CALIFORNIA FOCUS
FOR RELEASE: FRIDAY, DECEMBER 9, 2016, OR THEREAFTER
BY THOMAS D. ELIAS
“NO PAROLES FOR MASS KILLERS, EVEN UNDER PROP. 57”
FOR RELEASE: FRIDAY, DECEMBER 9, 2016, OR THEREAFTER
BY THOMAS D. ELIAS
“NO PAROLES FOR MASS KILLERS, EVEN UNDER PROP. 57”
There was considerable irony when a
California parole review panel late on Oct. 27 – just 12 days before the fall
election – denied parole for the 17th time to Charles (Tex) Watson,
self-described “right hand man” of Charles Manson, participant in at least
seven of the Manson “Family” murders and leader of some of those murders.
Watson’s parole denial came even as
early voters were overwhelmingly backing the idea of eased paroles for
“non-violent” convicts, on the ballot as Proposition 57, even though some
clearly violent crimes are not legally classified as that. These include things
like soliciting murder and rape of an unconscious or dead person.
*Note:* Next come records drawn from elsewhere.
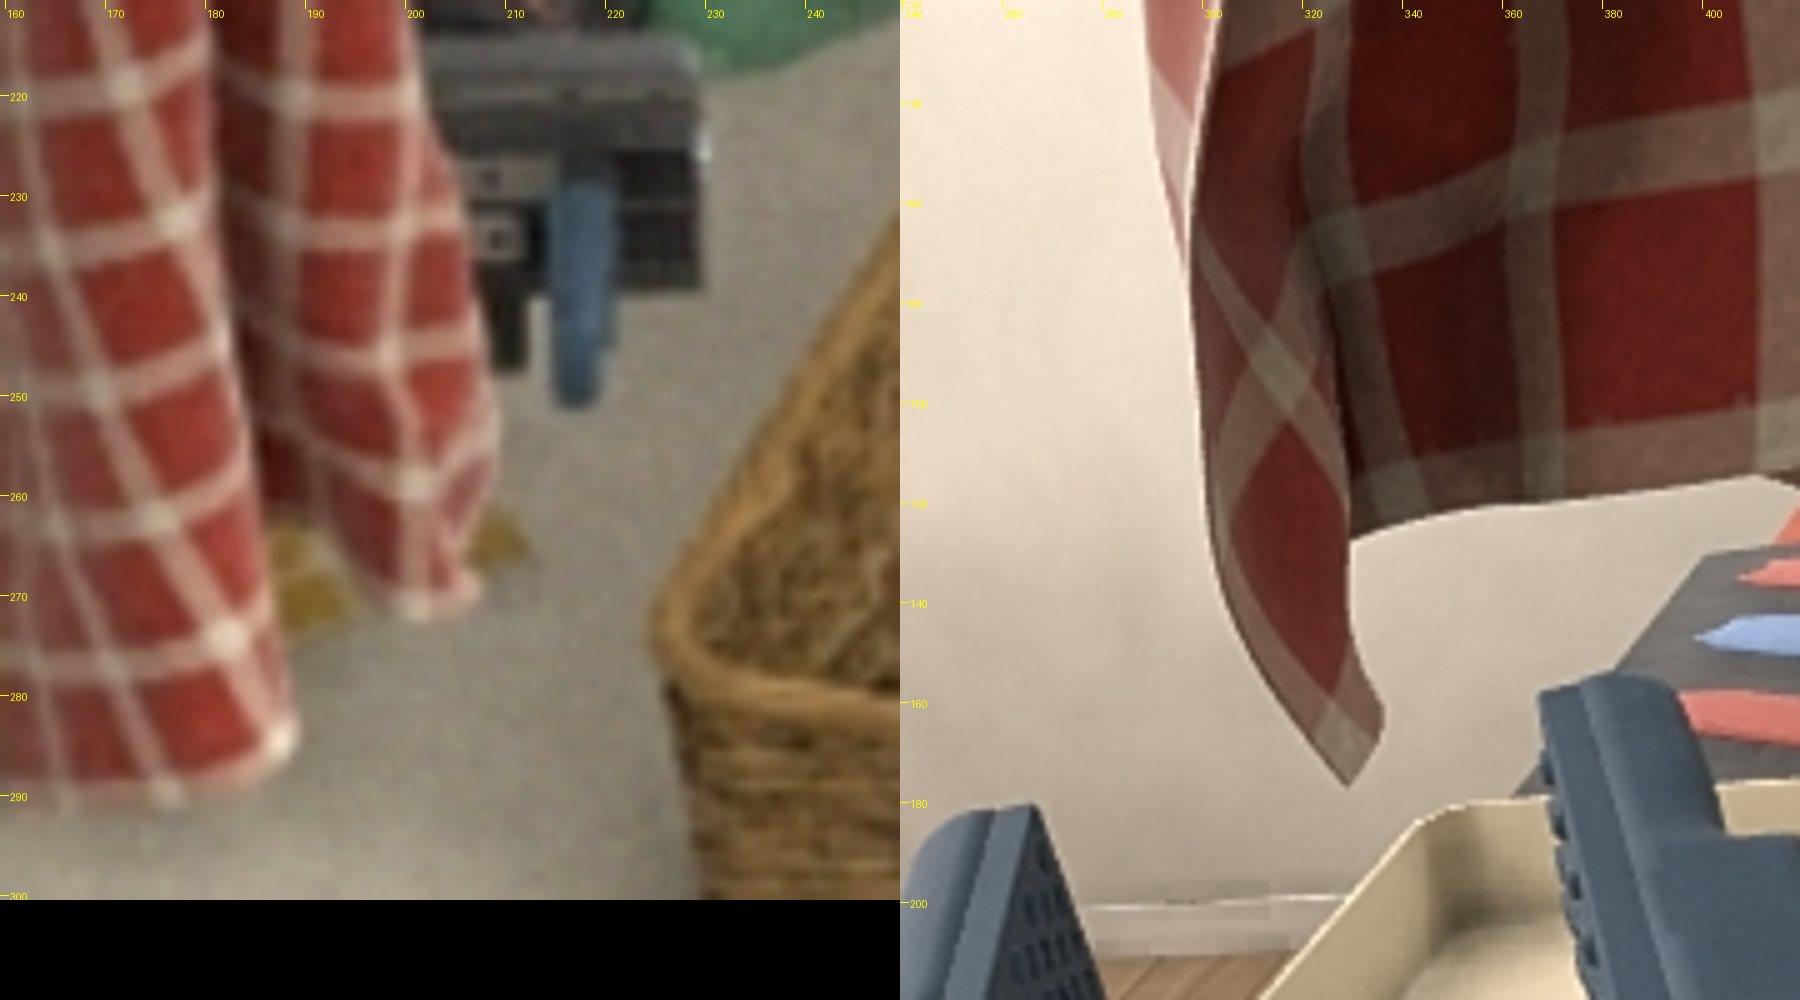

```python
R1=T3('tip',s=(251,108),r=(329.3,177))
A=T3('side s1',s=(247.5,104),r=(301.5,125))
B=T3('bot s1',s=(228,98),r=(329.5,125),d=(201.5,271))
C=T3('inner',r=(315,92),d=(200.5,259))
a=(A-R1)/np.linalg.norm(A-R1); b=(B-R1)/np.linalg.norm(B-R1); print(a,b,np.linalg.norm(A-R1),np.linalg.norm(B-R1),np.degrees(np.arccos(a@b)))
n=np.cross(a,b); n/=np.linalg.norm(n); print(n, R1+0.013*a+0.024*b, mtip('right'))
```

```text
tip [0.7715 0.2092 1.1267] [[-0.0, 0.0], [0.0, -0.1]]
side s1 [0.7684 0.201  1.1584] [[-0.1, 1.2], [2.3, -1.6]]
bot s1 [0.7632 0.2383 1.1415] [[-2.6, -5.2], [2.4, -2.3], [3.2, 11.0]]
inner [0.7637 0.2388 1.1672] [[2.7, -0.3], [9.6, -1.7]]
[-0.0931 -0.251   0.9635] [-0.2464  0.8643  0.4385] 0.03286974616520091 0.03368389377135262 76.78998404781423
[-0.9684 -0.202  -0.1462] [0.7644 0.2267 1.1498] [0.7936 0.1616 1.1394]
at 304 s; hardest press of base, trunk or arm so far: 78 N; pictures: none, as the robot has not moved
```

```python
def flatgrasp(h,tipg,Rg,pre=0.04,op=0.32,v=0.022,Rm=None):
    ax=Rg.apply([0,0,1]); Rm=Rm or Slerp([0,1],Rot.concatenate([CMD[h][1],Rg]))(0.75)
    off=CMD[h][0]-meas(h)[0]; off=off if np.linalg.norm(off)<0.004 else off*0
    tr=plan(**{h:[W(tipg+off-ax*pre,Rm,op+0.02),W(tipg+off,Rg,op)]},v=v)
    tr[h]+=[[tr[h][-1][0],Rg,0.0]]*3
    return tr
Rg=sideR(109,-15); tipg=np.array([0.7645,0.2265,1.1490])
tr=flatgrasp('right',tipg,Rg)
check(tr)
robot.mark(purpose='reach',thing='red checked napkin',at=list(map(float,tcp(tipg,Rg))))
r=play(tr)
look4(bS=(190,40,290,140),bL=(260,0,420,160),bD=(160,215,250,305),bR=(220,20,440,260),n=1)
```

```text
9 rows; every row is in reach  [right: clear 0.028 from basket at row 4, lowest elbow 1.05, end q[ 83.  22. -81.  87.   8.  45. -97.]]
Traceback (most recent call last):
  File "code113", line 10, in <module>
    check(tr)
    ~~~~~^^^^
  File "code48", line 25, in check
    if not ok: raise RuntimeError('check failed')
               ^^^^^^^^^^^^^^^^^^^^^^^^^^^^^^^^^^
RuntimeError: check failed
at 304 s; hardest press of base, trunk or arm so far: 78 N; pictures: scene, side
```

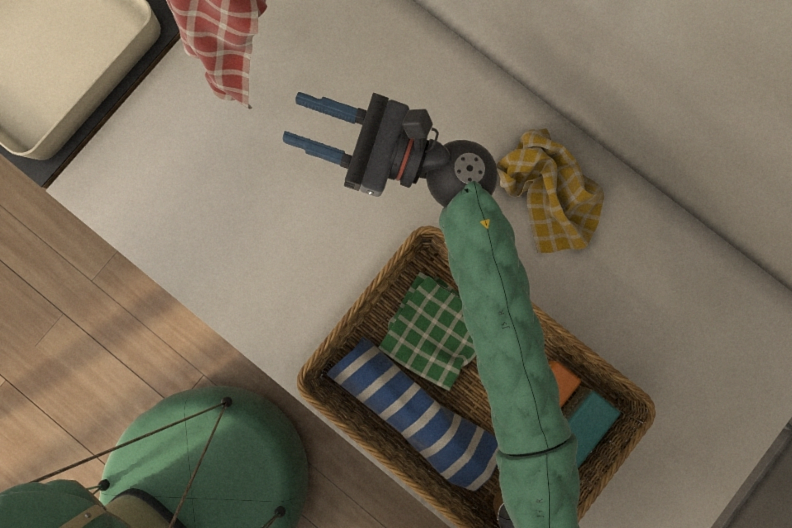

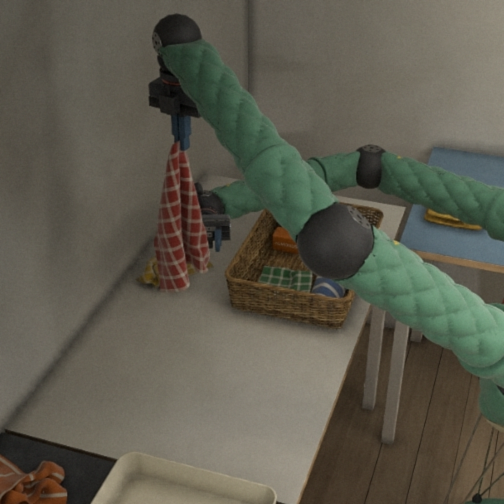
The Watson decision made it clear that
paroles mostly likely will continue to be anything but automatic, even if past
parole boards have tried to free several of Watson’s fellow Mansonites,
including the likes of knife-and-sword wielding Bruce Davis and Leslie van
Houten, who stabbed and held down some of the gang’s victims and then used
their blood to scrawl race-baiting slogans on walls.
Gov. Jerry Brown, who did more than
anyone else to push through Prop. 57, has repeatedly vetoed their proposed
paroles, saying at one point that “In rare circumstances, a murder is so
heinous that it provides evidence of current dangerousness by itself.” The
Manson gang’s murders, he said, fit into that category.
So even though Brown advocates
strongly for easing paroles and giving convicts incentives in the form of early
releases for good behavior and academic achievement while in prison, it’s clear
he makes exceptions for the most virulent murderers.
You can, therefore, expect the Grim
Sleeper (Lonnie Franklin Jr.), who killed at least 10 women between 1987 and
2002, to stay in jail a long, long time, even if he somehow evades the death
penalty recently ratified by voters who rejected the fall’s Proposition 62. The
same for former Arcata trucker Wayne Adam Ford, who killed four women and
dumped their body parts all around the state. And for onetime Yosemite-area
motel handyman Cary Stayner, who killed four persons, one of them a nature
guide whom he beheaded.
It’s a pretty sure bet Brown would
veto all their paroles, if they somehow escape execution and review boards ever
approve parole, because of the purely heinous quality of their crimes.
The real question, now that Prop. 57
is in place, will be whether governors coming after Brown, who leaves office in
just over two years, continue to understand the importance of making sure
prominent murderers and rapists remain behind bars for life, even if they
somehow evade the death sentences originally handed them, as many Manson Family
members managed. (Their sentences were commuted when the state Supreme Court
ruled executions unconstitutional in the 1970s, a stance later reversed by the
U.S. Supreme Court.)
Brown remembers the Manson murders
well, as some of them (actress Sharon Tate and others killed and mutilated by
Watson and friends) occurred only two canyons over from where he then lived in
Laurel Canyon among the Santa Monica Mountains near Hollywood.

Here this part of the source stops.